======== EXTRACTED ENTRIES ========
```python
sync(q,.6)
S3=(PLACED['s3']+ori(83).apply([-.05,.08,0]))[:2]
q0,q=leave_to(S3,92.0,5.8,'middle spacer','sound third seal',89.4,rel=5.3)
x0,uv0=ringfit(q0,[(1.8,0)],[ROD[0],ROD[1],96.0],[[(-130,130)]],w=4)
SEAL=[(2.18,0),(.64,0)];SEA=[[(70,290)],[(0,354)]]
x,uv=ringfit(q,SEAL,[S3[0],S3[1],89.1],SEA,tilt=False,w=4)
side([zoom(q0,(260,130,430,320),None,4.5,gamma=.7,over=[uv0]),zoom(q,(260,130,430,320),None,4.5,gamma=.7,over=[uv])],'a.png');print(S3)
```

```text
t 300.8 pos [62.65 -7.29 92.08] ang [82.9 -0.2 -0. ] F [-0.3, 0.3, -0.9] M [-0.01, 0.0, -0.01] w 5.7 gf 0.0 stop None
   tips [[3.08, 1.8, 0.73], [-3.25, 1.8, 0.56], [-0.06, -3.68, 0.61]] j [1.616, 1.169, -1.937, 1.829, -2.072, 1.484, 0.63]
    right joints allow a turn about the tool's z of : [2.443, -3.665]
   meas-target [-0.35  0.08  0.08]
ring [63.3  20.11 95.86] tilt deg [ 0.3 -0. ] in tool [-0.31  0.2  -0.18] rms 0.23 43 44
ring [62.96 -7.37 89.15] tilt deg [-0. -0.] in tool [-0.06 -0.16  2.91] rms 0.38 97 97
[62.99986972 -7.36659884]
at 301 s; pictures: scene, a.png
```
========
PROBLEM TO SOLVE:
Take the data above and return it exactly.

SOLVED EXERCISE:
```python
sync(q,.6)
S3=(PLACED['s3']+ori(83).apply([-.05,.08,0]))[:2]
q0,q=leave_to(S3,92.0,5.8,'middle spacer','sound third seal',89.4,rel=5.3)
x0,uv0=ringfit(q0,[(1.8,0)],[ROD[0],ROD[1],96.0],[[(-130,130)]],w=4)
SEAL=[(2.18,0),(.64,0)];SEA=[[(70,290)],[(0,354)]]
x,uv=ringfit(q,SEAL,[S3[0],S3[1],89.1],SEA,tilt=False,w=4)
side([zoom(q0,(260,130,430,320),None,4.5,gamma=.7,over=[uv0]),zoom(q,(260,130,430,320),None,4.5,gamma=.7,over=[uv])],'a.png');print(S3)
```

```text
t 300.8 pos [62.65 -7.29 92.08] ang [82.9 -0.2 -0. ] F [-0.3, 0.3, -0.9] M [-0.01, 0.0, -0.01] w 5.7 gf 0.0 stop None
   tips [[3.08, 1.8, 0.73], [-3.25, 1.8, 0.56], [-0.06, -3.68, 0.61]] j [1.616, 1.169, -1.937, 1.829, -2.072, 1.484, 0.63]
    right joints allow a turn about the tool's z of : [2.443, -3.665]
   meas-target [-0.35  0.08  0.08]
ring [63.3  20.11 95.86] tilt deg [ 0.3 -0. ] in tool [-0.31  0.2  -0.18] rms 0.23 43 44
ring [62.96 -7.37 89.15] tilt deg [-0. -0.] in tool [-0.06 -0.16  2.91] rms 0.38 97 97
[62.99986972 -7.36659884]
at 301 s; pictures: scene, a.png
```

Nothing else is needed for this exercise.